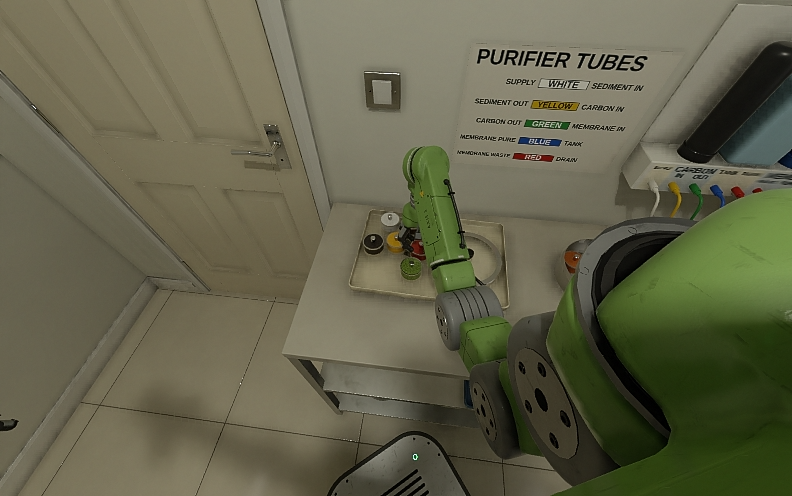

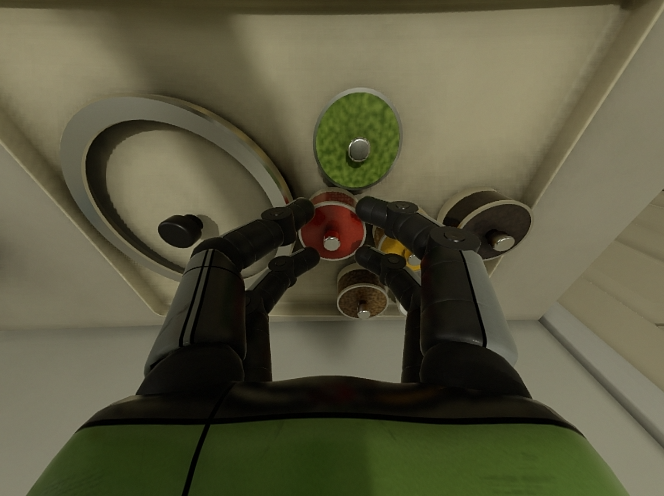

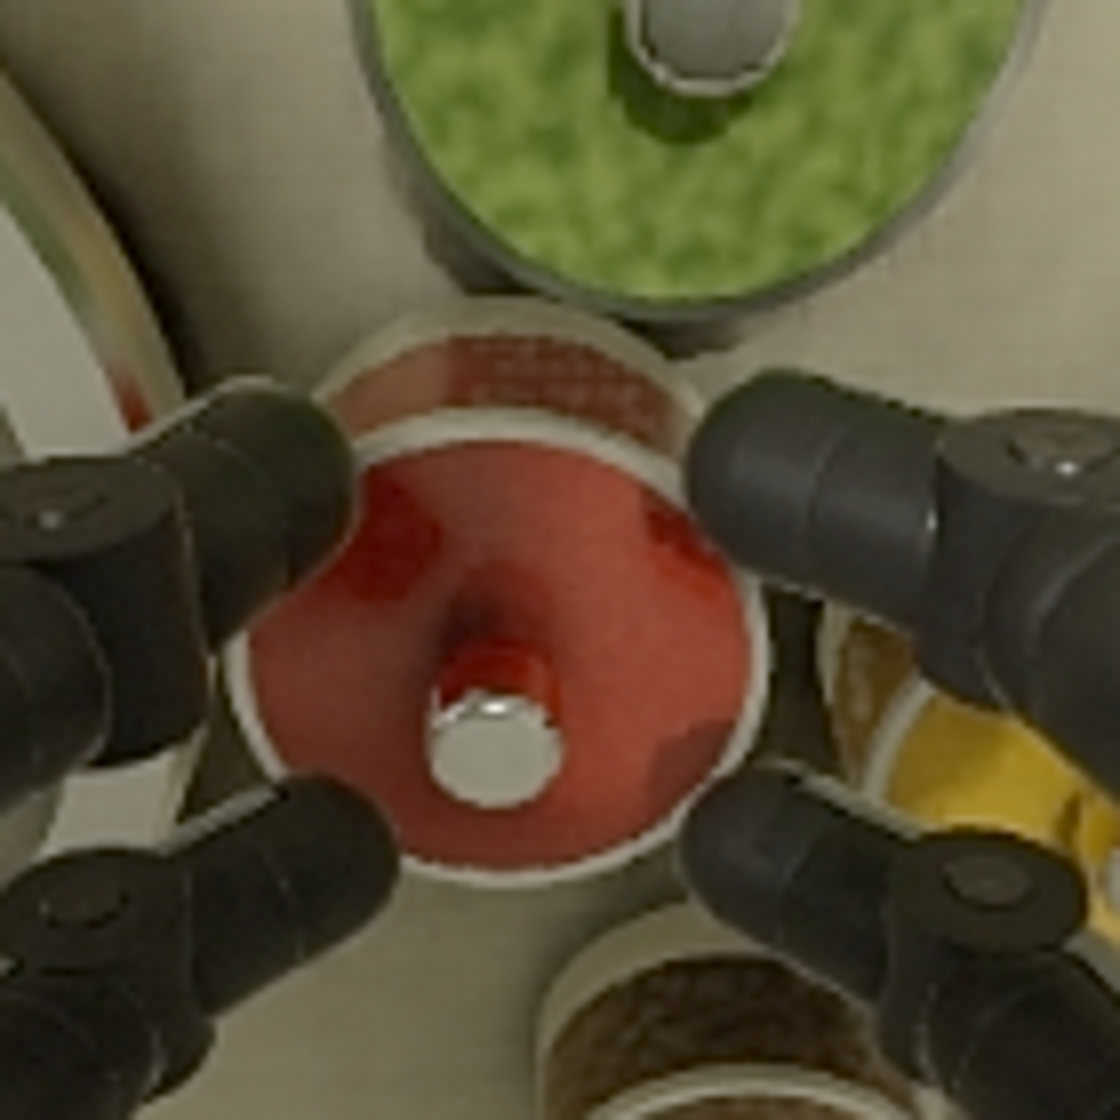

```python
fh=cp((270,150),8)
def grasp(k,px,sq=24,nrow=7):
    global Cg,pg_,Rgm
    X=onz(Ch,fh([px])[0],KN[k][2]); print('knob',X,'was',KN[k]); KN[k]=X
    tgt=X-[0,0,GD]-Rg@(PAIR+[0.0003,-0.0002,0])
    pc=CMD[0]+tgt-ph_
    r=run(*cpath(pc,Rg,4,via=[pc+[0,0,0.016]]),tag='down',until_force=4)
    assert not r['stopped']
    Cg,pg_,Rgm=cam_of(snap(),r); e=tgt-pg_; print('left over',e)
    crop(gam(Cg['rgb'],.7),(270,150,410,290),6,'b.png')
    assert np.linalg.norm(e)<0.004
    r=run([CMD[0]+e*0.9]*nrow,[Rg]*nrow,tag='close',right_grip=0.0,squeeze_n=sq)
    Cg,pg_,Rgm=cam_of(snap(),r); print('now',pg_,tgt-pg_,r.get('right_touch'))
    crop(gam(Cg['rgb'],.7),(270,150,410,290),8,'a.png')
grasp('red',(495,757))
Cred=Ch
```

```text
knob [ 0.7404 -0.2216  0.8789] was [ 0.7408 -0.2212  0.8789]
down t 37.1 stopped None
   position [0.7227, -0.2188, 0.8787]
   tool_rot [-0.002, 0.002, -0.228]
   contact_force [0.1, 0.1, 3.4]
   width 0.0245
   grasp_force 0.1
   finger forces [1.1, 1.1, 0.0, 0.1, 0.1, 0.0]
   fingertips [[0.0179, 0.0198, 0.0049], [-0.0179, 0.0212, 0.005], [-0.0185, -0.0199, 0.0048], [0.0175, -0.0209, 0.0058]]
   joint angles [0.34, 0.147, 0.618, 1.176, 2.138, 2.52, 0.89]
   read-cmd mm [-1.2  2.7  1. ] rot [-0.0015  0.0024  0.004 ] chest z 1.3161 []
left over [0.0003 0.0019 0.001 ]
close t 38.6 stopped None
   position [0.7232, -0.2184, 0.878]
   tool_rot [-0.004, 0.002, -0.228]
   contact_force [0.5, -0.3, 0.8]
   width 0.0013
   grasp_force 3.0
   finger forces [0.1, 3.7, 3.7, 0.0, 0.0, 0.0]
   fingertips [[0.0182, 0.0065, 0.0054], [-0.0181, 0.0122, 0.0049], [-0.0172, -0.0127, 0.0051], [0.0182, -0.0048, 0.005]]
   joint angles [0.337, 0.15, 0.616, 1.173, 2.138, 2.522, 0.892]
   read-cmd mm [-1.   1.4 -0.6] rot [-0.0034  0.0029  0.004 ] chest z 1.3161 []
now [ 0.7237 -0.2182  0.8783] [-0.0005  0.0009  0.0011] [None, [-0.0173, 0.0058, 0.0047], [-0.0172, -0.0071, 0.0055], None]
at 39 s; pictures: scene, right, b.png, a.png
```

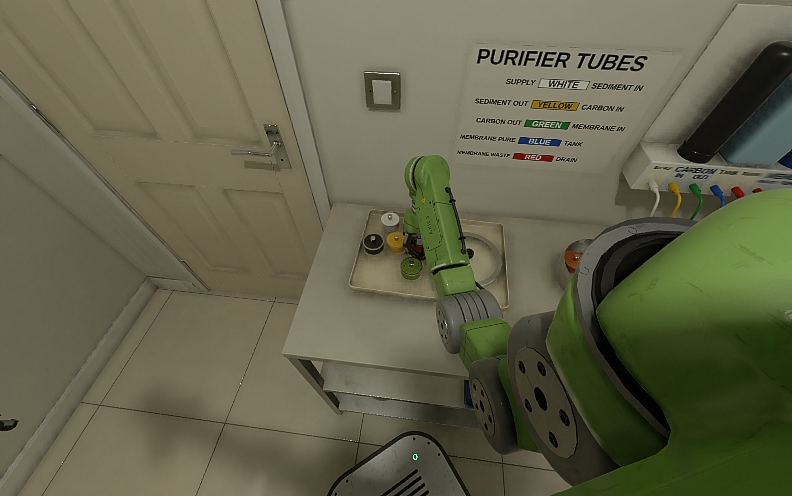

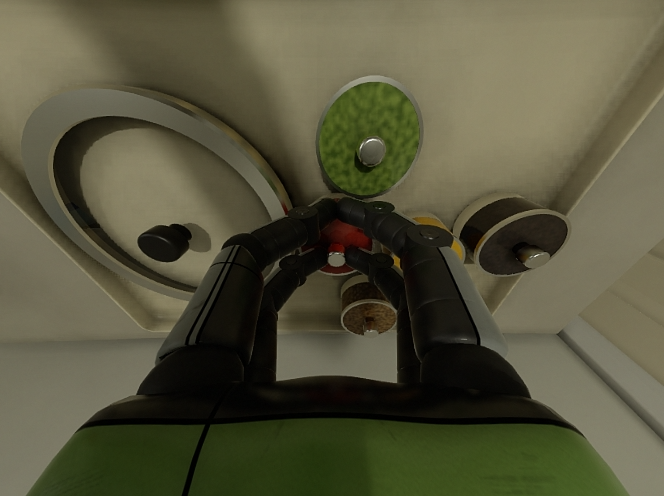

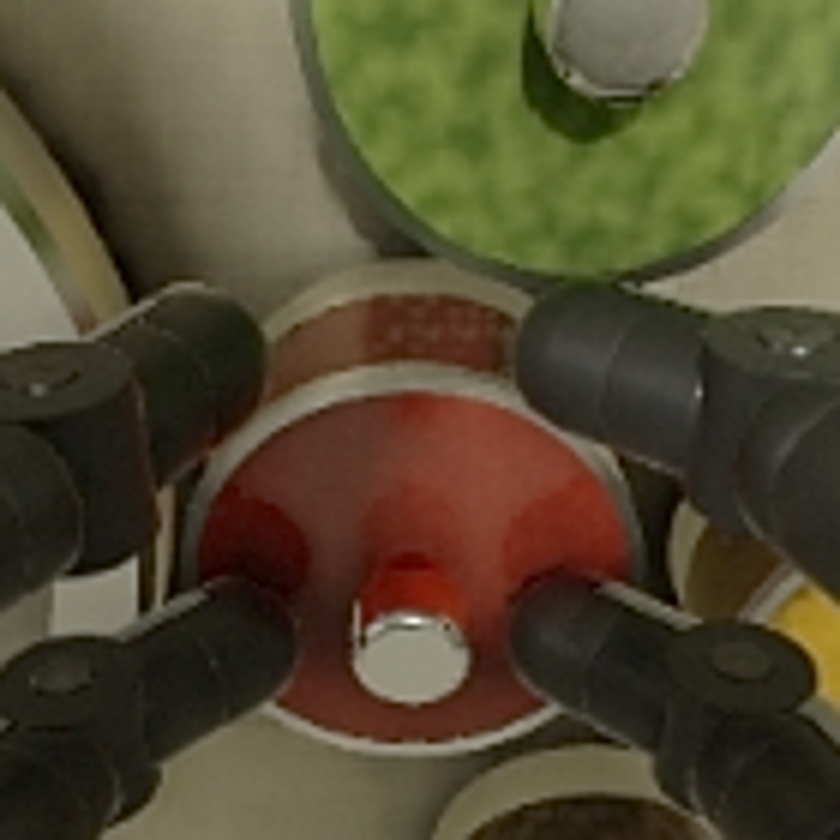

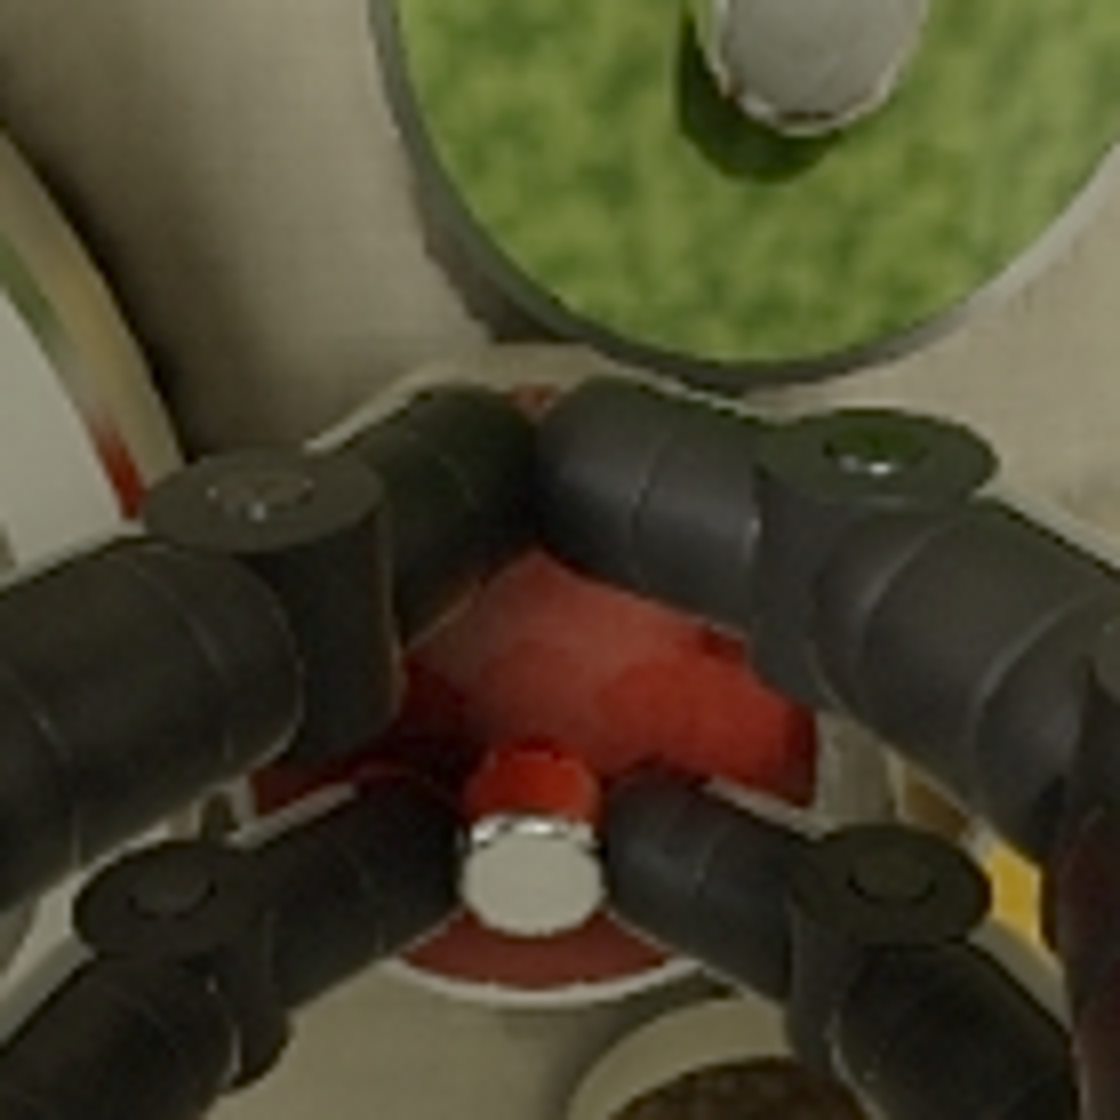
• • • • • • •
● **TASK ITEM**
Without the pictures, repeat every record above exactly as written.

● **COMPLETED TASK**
```python
fh=cp((270,150),8)
def grasp(k,px,sq=24,nrow=7):
    global Cg,pg_,Rgm
    X=onz(Ch,fh([px])[0],KN[k][2]); print('knob',X,'was',KN[k]); KN[k]=X
    tgt=X-[0,0,GD]-Rg@(PAIR+[0.0003,-0.0002,0])
    pc=CMD[0]+tgt-ph_
    r=run(*cpath(pc,Rg,4,via=[pc+[0,0,0.016]]),tag='down',until_force=4)
    assert not r['stopped']
    Cg,pg_,Rgm=cam_of(snap(),r); e=tgt-pg_; print('left over',e)
    crop(gam(Cg['rgb'],.7),(270,150,410,290),6,'b.png')
    assert np.linalg.norm(e)<0.004
    r=run([CMD[0]+e*0.9]*nrow,[Rg]*nrow,tag='close',right_grip=0.0,squeeze_n=sq)
    Cg,pg_,Rgm=cam_of(snap(),r); print('now',pg_,tgt-pg_,r.get('right_touch'))
    crop(gam(Cg['rgb'],.7),(270,150,410,290),8,'a.png')
grasp('red',(495,757))
Cred=Ch
```

```text
knob [ 0.7404 -0.2216  0.8789] was [ 0.7408 -0.2212  0.8789]
down t 37.1 stopped None
   position [0.7227, -0.2188, 0.8787]
   tool_rot [-0.002, 0.002, -0.228]
   contact_force [0.1, 0.1, 3.4]
   width 0.0245
   grasp_force 0.1
   finger forces [1.1, 1.1, 0.0, 0.1, 0.1, 0.0]
   fingertips [[0.0179, 0.0198, 0.0049], [-0.0179, 0.0212, 0.005], [-0.0185, -0.0199, 0.0048], [0.0175, -0.0209, 0.0058]]
   joint angles [0.34, 0.147, 0.618, 1.176, 2.138, 2.52, 0.89]
   read-cmd mm [-1.2  2.7  1. ] rot [-0.0015  0.0024  0.004 ] chest z 1.3161 []
left over [0.0003 0.0019 0.001 ]
close t 38.6 stopped None
   position [0.7232, -0.2184, 0.878]
   tool_rot [-0.004, 0.002, -0.228]
   contact_force [0.5, -0.3, 0.8]
   width 0.0013
   grasp_force 3.0
   finger forces [0.1, 3.7, 3.7, 0.0, 0.0, 0.0]
   fingertips [[0.0182, 0.0065, 0.0054], [-0.0181, 0.0122, 0.0049], [-0.0172, -0.0127, 0.0051], [0.0182, -0.0048, 0.005]]
   joint angles [0.337, 0.15, 0.616, 1.173, 2.138, 2.522, 0.892]
   read-cmd mm [-1.   1.4 -0.6] rot [-0.0034  0.0029  0.004 ] chest z 1.3161 []
now [ 0.7237 -0.2182  0.8783] [-0.0005  0.0009  0.0011] [None, [-0.0173, 0.0058, 0.0047], [-0.0172, -0.0071, 0.0055], None]
at 39 s; pictures: scene, right, b.png, a.png
```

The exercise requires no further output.